Advertising Medicine: Selling the Cure, 26
Sta. Tech. L.R.
Available at: https://repository.uclawsf.edu/faculty_scholarship/1967
Although most countries forbid advertising medicine to patients, “direct-to- consumer advertising” has flourished in the United States over the past century. Research shows that the practice prompts inappropriate prescriptions and disadvantages generic competitors, leading to adverse drug reactions and increased prescription drug spending. Nevertheless, a comprehensive regulatory system for direct-to-consumer advertising continues to escape the grasp of policymakers. Regulatory authority has bounced between the Federal Trade Commission (FTC) and the Food and Drug Administration (FDA), where primary jurisdiction now resides.

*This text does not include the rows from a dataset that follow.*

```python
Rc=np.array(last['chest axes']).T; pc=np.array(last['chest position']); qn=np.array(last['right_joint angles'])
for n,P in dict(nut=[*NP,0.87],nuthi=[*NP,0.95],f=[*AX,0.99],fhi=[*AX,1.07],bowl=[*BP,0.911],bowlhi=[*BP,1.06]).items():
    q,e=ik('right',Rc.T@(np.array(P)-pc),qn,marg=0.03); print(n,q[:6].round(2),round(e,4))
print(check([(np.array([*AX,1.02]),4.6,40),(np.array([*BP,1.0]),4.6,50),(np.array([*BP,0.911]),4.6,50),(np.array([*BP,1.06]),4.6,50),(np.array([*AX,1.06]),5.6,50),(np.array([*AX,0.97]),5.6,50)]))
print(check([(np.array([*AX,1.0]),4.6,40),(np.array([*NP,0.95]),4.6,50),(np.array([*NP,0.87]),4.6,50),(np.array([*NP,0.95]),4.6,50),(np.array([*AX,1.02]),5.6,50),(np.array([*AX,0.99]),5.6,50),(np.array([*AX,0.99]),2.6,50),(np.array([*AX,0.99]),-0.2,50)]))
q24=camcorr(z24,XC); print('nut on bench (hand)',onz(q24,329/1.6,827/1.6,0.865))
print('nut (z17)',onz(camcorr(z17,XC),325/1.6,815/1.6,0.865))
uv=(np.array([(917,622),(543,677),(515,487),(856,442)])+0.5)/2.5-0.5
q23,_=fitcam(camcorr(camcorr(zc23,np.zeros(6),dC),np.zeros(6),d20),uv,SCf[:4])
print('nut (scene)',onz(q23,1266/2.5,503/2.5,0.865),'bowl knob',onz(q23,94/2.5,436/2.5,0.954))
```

Since the FDA assumed responsibility, the agency’s only major regulatory initiative has been to minimize disclosure requirements for advertisements. Enforcement of violations has been similarly lackluster. This Article examines the history of medical advertising and the consequences of insufficient regulation, highlighting the need for a new regulatory model. Rather than leaving responsibility with the FDA or simply transferring it back to the FTC, this Article proposes a coordinated regulatory effort. A coordinated approach to oversight of prescription drug advertising should enable more effective regulation, drawing on the expertise of each agency. In this partnership, the FTC would reprise its past role as monitor and enforcer of prescription drug advertising rules, while the FDA would leverage its scientific expertise to assist in evaluating compliance. By combining the resources and capacities of both agencies, this model offers the potential to fill the problematic gaps in the current regulation of direct-to-consumer advertising.